Au-delà du local, ils accordent également la priorité à la durabilité. Loliware a recherché «les fermes les plus durables de l’économie de l’océan bleu» et s’est associé à Greenwave, une organisation à but non lucratif de culture d’algues régénératrices. Dans le cas du Mushroom Packaging et du Piñatex, leur source biologique est considérée comme un sous-produit ou un déchet agricole. En l’achetant, ils fournissent non seulement une source de revenus supplémentaire à leurs agriculteurs, mais ils s’assurent également que les déchets potentiels ne sont pas envoyés aux décharges, brûlés ou laissés pourrir dans les champs.

Nous sommes en fait en parfaite union pour prendre soin des personnes et de la planète. Toutes les parties prenantes sont importantes pour nous, pas seulement les actionnaires.

En tant que B-Corp certifiée, Ananas Anam privilégie également la transparence, l’emploi local et la formation. « Nous sommes en fait en union totale pour prendre soin des personnes et de la planète. Toutes les parties prenantes sont importantes pour nous, pas seulement les actionnaires », a déclaré Hijosa.

Dans cet esprit, Ananas Anam s’associe à de petites coopératives agricoles, garantissant que tous les employés de leur chaîne d’approvisionnement bénéficient de contrats complets et de salaires équitables.

Ils peuvent aider à régénérer les écosystèmes

En s’approvisionnant en algues régénératrices captant le carbone, Loliware aide à reconstruire et à régénérer les écosystèmes marins sur la côte est des États-Unis.

Au-delà du déplacement annuel de 2 millions de livres de mousse héritée, Mushroom Packaging n’est pas seulement biodégradable, il est également «bio-contributif», ajoutant des nutriments à tout sol dans lequel il se décompose. Pour cette raison, Olson dit que vous pouvez «vous sentir bien» de le jeter dans votre arrière-cour.
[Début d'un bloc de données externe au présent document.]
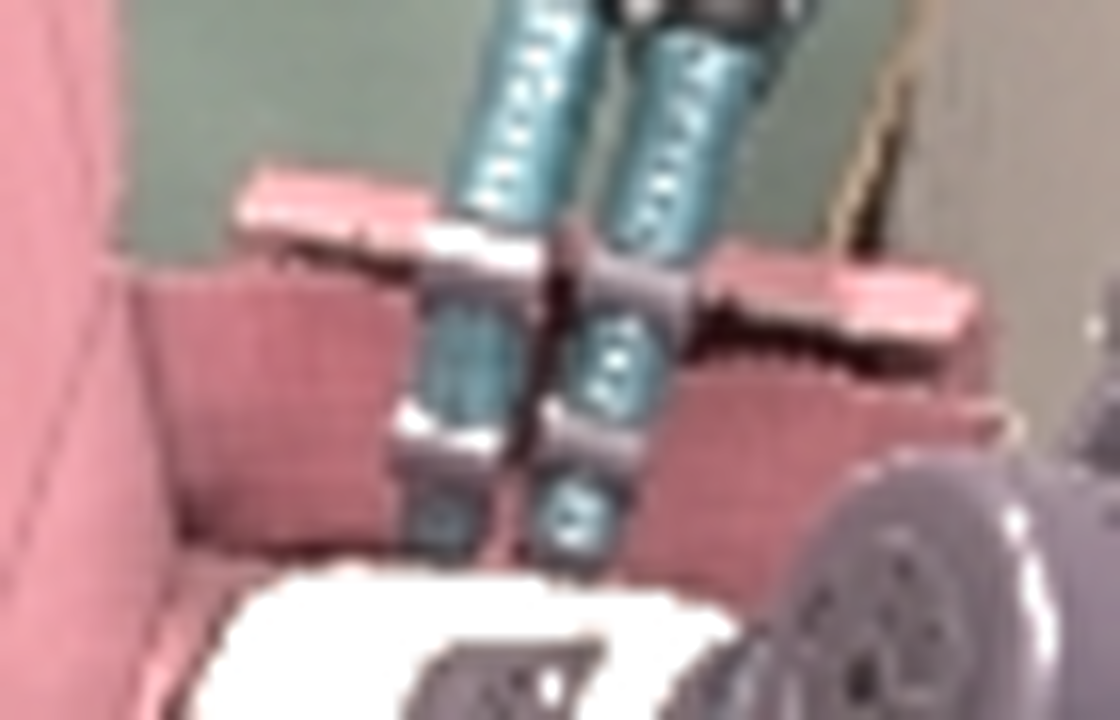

Après avoir économisé de l’eau et de l’énergie dans le traitement de ses fibres, Ananas Anam utilise l’excès de biomasse pour créer du compost et ajouter des nutriments au sol de ses agriculteurs. D’ici 2023, il disposera de suffisamment de biomasse pour créer de manière rentable de l’énergie locale avec un convertisseur anaérobie.

Ils ont des demandes

Compte tenu de la taille des anciennes industries avec lesquelles elles sont en concurrence, ces entreprises représentent une part de marché relativement étroite. Avec de nouvelles chaînes d’approvisionnement à construire, les habitudes des clients à renverser et des mises en garde sur les coûts qui équivalent parfois à des prix plus élevés, il est important de noter qu’ils sont confrontés à des obstacles importants pour évoluer de manière substantielle. Dans cet esprit, j’ai demandé ce qu’ils souhaitaient pour faire progresser leurs entreprises et l’industrie des matériaux biosourcés en général. Les trois femmes à qui j’ai parlé avaient des demandes variées mais précieuses pour ce qui va suivre.

Olson aimerait que la demande des consommateurs continue de pousser et de déplacer des options à usage unique plus destructrices pour l’environnement sur le marché. Briganti espère que la législation et la réglementation joueront un rôle plus actif non seulement sur le marché, mais aussi dans le soutien et le financement des entrepreneurs et des innovateurs. Enfin, Hijosa aimerait voir plus d’intégrité, de transparence et de responsabilité tout au long de la chaîne d’approvisionnement. En espérant qu’ils obtiennent leurs souhaits.